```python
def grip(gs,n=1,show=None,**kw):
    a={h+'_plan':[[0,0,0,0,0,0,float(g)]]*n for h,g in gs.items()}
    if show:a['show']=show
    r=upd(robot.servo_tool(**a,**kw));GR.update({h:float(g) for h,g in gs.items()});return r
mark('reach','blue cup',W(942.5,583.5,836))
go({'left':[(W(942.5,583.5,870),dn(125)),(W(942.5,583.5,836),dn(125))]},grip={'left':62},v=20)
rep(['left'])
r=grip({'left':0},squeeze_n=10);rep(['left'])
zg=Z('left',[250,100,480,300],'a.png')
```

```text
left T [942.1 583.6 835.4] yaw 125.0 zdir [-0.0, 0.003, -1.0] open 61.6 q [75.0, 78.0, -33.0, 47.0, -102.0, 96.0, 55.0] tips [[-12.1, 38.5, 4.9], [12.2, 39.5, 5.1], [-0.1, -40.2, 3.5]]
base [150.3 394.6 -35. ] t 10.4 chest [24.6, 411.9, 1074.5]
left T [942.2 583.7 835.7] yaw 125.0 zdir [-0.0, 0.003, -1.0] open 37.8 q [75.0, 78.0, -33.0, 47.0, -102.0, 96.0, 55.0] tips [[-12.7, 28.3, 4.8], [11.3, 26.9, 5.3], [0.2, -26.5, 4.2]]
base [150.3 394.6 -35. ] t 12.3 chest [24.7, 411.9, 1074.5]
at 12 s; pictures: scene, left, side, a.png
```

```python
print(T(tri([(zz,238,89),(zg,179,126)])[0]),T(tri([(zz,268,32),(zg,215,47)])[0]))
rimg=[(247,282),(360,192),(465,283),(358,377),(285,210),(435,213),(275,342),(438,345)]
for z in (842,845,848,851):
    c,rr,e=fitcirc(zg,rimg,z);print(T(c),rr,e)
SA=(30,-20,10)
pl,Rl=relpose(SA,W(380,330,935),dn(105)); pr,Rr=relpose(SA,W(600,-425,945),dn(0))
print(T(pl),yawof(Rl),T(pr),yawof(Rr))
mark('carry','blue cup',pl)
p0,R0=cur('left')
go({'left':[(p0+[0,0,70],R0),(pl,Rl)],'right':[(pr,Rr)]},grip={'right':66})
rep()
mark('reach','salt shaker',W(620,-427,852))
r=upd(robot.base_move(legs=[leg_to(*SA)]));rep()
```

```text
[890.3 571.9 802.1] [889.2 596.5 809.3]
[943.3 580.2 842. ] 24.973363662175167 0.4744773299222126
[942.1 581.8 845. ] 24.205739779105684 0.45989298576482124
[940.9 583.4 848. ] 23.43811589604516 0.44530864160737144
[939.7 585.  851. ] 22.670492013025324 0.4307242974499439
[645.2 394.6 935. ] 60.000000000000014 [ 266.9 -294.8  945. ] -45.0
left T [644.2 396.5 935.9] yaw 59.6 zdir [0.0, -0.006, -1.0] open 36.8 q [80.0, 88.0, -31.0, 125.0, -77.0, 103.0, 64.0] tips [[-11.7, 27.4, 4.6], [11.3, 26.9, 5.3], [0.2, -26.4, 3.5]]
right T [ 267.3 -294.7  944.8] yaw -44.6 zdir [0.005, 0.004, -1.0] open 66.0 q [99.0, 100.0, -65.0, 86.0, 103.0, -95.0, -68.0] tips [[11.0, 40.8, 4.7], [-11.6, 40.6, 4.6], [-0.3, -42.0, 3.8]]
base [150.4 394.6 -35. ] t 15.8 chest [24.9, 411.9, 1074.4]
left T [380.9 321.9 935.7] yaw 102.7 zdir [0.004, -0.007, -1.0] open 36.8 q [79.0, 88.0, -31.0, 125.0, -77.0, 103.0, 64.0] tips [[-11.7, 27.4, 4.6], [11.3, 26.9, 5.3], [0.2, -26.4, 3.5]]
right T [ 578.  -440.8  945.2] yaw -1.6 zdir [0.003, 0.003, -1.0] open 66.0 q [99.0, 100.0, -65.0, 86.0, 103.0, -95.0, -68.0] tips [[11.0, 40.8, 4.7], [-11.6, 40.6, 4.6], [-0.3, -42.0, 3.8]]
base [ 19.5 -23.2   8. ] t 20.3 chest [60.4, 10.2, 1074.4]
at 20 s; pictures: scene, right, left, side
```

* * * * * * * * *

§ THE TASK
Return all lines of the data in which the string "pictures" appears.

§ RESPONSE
at 12 s; pictures: scene, left, side, a.png
at 20 s; pictures: scene, right, left, side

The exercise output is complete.